Google+

Friday, June 19, 2015

The Milpitas Monster


Kaiju (怪獣 ) is a Japanese word that means "strange beast," but often translated in English as "monster" or "giant monster."   

The Milpitas Monster
1976
Robert L. Burrill

Milpitas, California has a landfill problem. That problem is a giant green monster with butterfly wings that likes to eat trash cans and menace the locals. It takes some time for the people of Milpitas to catch on, but eventually they seek out a solution. Can the government help? The army? The town drunk?

Much like Pulgasari (1985), the circumstances surrounding the creation of The Milpitas Monster are probably more interesting than anything that appears on screen. The project began as a high school art assignment: a poster for a movie that didn’t exist. The resulting creation was inspired by Milpitas’s issue with rapidly expanding landfills. This blossomed into a ten minute film, and eventually into a full-blown production, all of which was largely produced and created by high school students. What exists is often crude, but inventive. It carries with it a certain goodwill that could only exist in a community effort such as this.
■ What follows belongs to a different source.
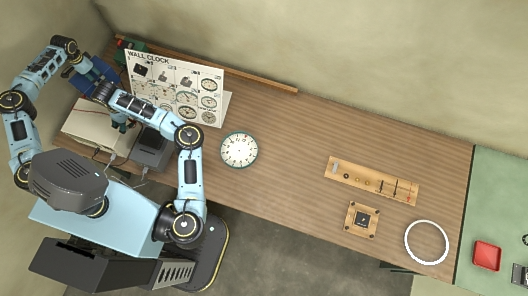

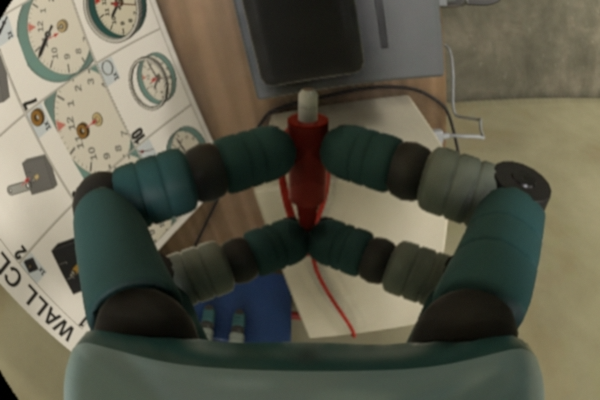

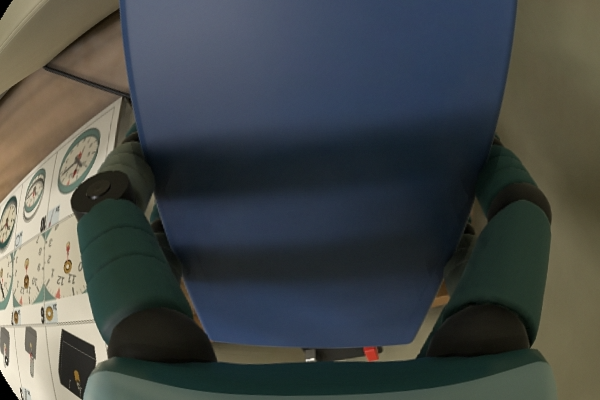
It's not well known that The Milpitas Monster is the  prequel to Street Trash (1987)
The opening narration by Paul Frees sets a distinctly Rocky and Bullwinkle tone for what’s to come. The Milpitas Monster works best when it lets the inherent ridiculousness of a giant garbage-eating, butterfly-winged slime monster just happen. Most of the actual humorous dialog falls flat, often through a combination of sub-community theater level performances and barely audible dubbed vocals. The environmental message is handled lightly, but never made light of. This in and of itself is remarkably novel in the downer-prone horror scene of the Seventies.

The monster itself is an interesting creation, and is realized through a heady combination of man-in-suit, miniatures, and stop motion. There’s real enthusiasm and care put into its appearance on screen. The monster sparkles with just enough personality to keep the viewer invested in seeing it flitter around and eat garbage. There’s enough love on screen to gloss over all but the most technically rough moments.
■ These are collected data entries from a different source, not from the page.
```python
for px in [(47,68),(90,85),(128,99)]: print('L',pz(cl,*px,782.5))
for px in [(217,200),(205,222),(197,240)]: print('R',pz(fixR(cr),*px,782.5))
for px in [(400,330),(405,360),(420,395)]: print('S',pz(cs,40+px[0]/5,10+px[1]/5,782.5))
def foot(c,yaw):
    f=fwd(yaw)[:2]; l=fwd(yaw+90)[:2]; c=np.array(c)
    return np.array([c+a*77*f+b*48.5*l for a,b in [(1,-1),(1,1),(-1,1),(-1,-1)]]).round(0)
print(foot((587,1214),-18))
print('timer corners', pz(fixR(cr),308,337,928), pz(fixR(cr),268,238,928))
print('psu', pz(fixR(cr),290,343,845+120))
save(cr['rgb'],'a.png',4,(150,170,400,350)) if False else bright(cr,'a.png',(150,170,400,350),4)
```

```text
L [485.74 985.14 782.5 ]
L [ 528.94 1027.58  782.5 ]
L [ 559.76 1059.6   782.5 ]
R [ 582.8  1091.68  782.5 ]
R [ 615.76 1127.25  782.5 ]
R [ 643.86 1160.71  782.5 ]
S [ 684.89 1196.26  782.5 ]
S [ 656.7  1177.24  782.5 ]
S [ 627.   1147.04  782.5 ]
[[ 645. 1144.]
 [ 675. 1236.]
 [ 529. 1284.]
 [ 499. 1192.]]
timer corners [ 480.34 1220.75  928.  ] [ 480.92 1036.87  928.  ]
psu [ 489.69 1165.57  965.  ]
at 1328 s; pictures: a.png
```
Which way to Point Pleasant, West Virginia?
I think the real attraction for The Milpitas Monster is a peek into regional filmmaking that just doesn’t exist with homogenizing effects of digital distribution. It is now much easier to release and view films from all over the world, but as a result, they often lose the little quirks and tics that make them unique to the time and place in which they are made. Regional films serve not only a vehicle to tell a story and comment on a larger issue, but to serve as a time capsule for ephemera.

The Milpitas Monster is available on Amazon Prime, and the occasional budget DVD set. These look like they are from a video tape transfer and are in terrible shape. The sound is distorted, and the image is too dark to tell what is happening in spots. The official version is here, with a reportedly much better image and sound, but I can imagine that $30 for DVD is a hurdle.

The Milpitas Monster is odd little gem; its very existence is an anomaly. It is by turns, funny, corny, boring, and brilliant. If you’re a fan of weird monster movies, it’s definitely worth seeking out.